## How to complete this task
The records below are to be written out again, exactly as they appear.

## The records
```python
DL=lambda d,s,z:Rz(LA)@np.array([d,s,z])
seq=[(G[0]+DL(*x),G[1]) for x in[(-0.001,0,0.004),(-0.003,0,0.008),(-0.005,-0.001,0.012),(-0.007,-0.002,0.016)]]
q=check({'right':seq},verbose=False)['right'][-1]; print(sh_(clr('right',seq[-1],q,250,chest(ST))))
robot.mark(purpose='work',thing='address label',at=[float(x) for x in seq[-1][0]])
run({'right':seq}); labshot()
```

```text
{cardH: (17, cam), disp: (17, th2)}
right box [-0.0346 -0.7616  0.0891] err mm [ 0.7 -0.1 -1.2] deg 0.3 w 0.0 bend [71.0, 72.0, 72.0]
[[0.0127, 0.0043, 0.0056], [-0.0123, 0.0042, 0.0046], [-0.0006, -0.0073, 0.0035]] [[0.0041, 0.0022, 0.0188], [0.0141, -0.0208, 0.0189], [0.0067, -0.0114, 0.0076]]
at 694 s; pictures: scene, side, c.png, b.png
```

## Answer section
```python
DL=lambda d,s,z:Rz(LA)@np.array([d,s,z])
seq=[(G[0]+DL(*x),G[1]) for x in[(-0.001,0,0.004),(-0.003,0,0.008),(-0.005,-0.001,0.012),(-0.007,-0.002,0.016)]]
q=check({'right':seq},verbose=False)['right'][-1]; print(sh_(clr('right',seq[-1],q,250,chest(ST))))
robot.mark(purpose='work',thing='address label',at=[float(x) for x in seq[-1][0]])
run({'right':seq}); labshot()
```

```text
{cardH: (17, cam), disp: (17, th2)}
right box [-0.0346 -0.7616  0.0891] err mm [ 0.7 -0.1 -1.2] deg 0.3 w 0.0 bend [71.0, 72.0, 72.0]
[[0.0127, 0.0043, 0.0056], [-0.0123, 0.0042, 0.0046], [-0.0006, -0.0073, 0.0035]] [[0.0041, 0.0022, 0.0188], [0.0141, -0.0208, 0.0189], [0.0067, -0.0114, 0.0076]]
at 694 s; pictures: scene, side, c.png, b.png
```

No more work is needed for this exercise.